I'll aim to see what I can come up with during July. Watch this space. I have visitors this week so its slowing both my drawing and blogging, but this is a long weekend for me, so I'll play at catch up then.

Monday, June 23, 2008

Laptop sleeve design

I bought a new laptop a couple of weeks ago and have been searching for an interesting travel case for it. There are endless utilitarian black cases on the market and some outrageously expensive coloured ones. I have been toying with the idea of making my own case using fabrics padding and the deconstruction of an old leather coat, but never seem to have enough time to work out the logistics of it

Then I came across Skooba Design. They have produced a cream coloured Skooba Skin laptop sleeve that I can draw my own design on! There are some designs shown on the site and I love this Muppet drawing. The possibilities are endless, and it could be a perfect marketing tool for my art as well as a design piece in itself. I could create a main drawing looping around the sleeve or do a series of small ones. I could incorporate the shape of the bag into a drawing.

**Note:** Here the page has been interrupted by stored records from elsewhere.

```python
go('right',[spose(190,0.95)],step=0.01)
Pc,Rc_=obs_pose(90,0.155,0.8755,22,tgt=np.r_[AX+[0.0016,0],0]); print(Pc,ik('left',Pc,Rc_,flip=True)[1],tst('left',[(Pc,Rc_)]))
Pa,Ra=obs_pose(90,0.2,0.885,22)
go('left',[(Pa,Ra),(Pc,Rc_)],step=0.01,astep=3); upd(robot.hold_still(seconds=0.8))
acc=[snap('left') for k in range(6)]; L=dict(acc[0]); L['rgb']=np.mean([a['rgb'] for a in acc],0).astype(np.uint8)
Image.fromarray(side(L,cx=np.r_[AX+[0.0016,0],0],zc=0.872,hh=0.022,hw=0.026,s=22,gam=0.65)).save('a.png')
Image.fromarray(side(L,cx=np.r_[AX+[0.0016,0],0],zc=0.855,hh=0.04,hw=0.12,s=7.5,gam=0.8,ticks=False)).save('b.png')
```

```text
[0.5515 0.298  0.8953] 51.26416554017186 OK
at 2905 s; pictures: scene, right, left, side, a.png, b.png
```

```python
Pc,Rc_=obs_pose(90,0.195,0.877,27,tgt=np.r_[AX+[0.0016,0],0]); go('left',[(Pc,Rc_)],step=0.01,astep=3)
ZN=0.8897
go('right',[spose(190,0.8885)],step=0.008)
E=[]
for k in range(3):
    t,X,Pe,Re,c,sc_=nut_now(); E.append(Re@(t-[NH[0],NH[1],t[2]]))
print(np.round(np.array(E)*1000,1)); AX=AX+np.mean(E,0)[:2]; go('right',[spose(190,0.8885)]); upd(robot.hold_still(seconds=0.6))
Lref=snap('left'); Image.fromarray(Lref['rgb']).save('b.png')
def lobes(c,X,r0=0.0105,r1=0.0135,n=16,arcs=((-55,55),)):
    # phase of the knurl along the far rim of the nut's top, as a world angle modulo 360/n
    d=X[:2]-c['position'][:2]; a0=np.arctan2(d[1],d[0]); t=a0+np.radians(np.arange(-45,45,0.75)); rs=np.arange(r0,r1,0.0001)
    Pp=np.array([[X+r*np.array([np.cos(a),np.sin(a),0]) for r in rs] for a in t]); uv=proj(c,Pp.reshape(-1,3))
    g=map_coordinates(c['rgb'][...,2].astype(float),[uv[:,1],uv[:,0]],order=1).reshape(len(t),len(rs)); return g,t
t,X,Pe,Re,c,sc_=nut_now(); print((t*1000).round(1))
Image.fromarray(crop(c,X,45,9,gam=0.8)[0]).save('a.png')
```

Markers are used to create the designs from what I can understand at this point but it may be open to experimentation. However, I would imagine that markers would be the most permanent solution to a bag that would be handled. I wouldn't want my efforts disappearing after being used a few times or being caught in a shower of rain.


I've ordered one of the bags to fit my new laptop and now will have a week or 10 days to wait while it ships from New York. Meanwhile I can play with designs and figure out what I will draw on the sleeve once it arrives.

I did a little more research and found a number of websites that offer unique designer laptop sleeves.

Then there are the 'do-it-yourself' laptop sleeves to create.

Knitted Aran laptop sleeve
Laptop bag
Felted laptop sleeve

And not forgetting the Macs

AirMail
Wrappers

I have finished my 1460 portrait. I'm not 100% pleased with it, as I haven't been able to get a good smooth dark background. And it looks even worse once scanned. But I'm calling it done and don't want to fiddle with it anymore or it will just get worse. As well the tooth of the paper has taken all the graphite that it can hold so there's no point in frustrating myself.